I have spent a significant amount of my life coaching sport, so I concur with sports and the National Society for the Prevention of Cruelty to Children that in sport, especially but not exclusively, the elite pathway is a vulnerable area. In my view, the Ministry of Justice should have acted straightaway to close the loophole in the 2003 Act. When I was dealing with the issue as sports Minister, it was claimed that if the legislation was extended to sports coaches, it would also need to be extended to music teachers, private tutors, and faith and driving instructors. My response, as the daughter of a social worker who has spent her working life dealing with child sexual abuse, is, “Yes, it absolutely should be.” I fail to understand why it should not. Concern about the scope of the prescribed list is a poor reason to avoid taking a policy position and changing the positions of trust provisions. Anyone in a position to influence another person’s journey through life, meaning that a power balance rests with them, should not be able to abuse that position via a sexual relationship. Someone’s place in the team or time on the pitch, or the competitions in which they are entered, should not be vulnerable to another person’s physical or emotional demands.

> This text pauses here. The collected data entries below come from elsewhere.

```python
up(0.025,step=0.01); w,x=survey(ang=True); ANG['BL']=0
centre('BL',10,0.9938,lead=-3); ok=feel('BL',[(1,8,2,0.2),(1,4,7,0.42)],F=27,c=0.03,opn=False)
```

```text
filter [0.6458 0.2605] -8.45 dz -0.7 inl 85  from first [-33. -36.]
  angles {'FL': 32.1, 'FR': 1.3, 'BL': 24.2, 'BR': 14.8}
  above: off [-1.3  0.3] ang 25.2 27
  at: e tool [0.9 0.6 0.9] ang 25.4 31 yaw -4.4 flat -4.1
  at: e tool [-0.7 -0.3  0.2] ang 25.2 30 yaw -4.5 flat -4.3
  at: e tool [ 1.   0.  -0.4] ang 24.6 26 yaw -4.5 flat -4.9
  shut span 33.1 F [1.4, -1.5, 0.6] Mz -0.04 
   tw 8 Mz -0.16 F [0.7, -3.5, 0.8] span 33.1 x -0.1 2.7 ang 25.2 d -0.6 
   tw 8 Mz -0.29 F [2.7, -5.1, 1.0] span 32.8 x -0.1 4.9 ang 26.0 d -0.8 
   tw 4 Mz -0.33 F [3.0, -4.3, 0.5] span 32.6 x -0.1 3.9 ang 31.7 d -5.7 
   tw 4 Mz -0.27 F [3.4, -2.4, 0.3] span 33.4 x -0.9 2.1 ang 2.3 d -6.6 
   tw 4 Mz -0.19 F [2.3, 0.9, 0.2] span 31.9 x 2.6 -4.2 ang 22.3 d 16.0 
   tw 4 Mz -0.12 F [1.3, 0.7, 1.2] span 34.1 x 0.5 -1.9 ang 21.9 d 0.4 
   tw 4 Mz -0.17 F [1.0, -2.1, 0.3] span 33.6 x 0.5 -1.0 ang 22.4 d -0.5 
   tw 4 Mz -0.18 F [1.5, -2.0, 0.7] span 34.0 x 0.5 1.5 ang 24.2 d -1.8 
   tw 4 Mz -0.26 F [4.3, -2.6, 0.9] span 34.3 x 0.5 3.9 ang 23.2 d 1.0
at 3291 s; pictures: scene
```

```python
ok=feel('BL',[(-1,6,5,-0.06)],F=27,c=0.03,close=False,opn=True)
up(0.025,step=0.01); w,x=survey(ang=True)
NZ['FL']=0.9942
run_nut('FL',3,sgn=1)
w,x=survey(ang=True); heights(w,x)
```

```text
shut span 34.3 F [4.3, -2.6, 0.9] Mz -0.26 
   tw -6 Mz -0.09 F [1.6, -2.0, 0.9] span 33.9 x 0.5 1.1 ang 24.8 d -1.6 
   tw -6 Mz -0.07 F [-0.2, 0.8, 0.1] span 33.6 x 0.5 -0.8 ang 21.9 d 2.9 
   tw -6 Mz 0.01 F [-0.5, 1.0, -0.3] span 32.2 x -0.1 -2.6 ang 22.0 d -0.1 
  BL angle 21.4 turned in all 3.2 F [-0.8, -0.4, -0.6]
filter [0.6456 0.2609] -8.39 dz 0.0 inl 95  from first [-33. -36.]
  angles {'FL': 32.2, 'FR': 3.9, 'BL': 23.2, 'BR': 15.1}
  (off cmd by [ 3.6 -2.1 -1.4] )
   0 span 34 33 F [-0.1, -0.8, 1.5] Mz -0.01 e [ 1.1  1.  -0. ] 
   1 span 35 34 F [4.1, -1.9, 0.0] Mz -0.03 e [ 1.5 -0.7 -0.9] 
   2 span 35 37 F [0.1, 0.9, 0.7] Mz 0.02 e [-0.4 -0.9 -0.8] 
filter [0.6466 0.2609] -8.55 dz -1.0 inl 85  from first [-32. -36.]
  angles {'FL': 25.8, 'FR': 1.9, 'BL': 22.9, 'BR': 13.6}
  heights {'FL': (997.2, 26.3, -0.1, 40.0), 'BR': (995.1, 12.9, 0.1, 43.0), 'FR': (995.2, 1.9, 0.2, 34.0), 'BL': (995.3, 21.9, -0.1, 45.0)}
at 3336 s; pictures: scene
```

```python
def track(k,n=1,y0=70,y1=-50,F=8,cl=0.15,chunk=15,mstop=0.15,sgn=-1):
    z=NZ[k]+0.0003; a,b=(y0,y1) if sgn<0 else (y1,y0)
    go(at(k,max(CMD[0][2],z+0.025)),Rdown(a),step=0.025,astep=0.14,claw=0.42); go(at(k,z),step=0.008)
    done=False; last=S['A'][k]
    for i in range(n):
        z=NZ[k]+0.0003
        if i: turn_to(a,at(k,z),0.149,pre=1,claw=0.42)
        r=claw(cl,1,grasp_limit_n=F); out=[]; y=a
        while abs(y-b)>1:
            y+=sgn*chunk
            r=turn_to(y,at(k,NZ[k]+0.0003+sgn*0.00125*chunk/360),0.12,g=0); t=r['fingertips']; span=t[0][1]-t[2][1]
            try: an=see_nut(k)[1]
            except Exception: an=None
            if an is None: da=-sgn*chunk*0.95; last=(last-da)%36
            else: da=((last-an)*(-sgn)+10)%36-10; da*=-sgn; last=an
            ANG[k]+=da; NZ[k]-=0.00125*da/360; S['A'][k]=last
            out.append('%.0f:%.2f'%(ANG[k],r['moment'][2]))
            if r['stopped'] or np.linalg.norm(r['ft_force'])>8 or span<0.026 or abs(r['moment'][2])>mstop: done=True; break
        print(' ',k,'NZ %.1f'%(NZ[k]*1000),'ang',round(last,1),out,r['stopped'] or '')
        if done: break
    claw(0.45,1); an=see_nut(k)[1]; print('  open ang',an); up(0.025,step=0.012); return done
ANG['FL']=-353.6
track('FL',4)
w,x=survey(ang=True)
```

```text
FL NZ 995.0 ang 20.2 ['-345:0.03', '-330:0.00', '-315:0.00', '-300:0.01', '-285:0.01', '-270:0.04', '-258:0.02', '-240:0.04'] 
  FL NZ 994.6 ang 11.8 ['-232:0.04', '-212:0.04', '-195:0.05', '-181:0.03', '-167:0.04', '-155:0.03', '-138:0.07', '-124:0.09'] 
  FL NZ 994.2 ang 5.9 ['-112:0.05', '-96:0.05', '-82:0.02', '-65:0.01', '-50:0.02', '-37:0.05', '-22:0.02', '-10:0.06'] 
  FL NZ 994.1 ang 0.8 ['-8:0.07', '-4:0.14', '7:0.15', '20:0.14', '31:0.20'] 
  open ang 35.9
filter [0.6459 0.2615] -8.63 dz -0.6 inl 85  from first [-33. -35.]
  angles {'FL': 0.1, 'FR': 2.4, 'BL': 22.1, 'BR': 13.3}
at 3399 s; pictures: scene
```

The legislation can be easily amended, either by adding to the list or removing it altogether. The MOJ, at the time, asked for evidence of why change was required, and although evidence was provided, nothing has happened. A freedom of information request found that between 2014 and 2018 there were 653 cases in which adults who could be regarded as being in a position of trust had had a sexual relationship with a 16 or 17-year-old. Of the 495 cases in which the adult’s role was recorded, the majority were in sport, and the data showed that such incidents had increased. Sport is doing what it can to prevent dangerous people from working with children and young adults. It has enhanced its safeguarding procedures, as part of the implementation of the sports governance code, which I oversaw as Minister, and many use enhanced Disclosure and Barring Service checks. However, while the loophole exists, in the eyes of the law it is deemed okay for someone to have sex with someone over the age of 16 who is in their trust while in sport. Therefore, coercive and abuse behaviour will continue, legally, and the lives of many more youngsters will be ruined. There is no time for dither or delay. The legislative loophole needs a legislative solution. So although I do not need to, as it goes without saying, I commend my Bill to the House.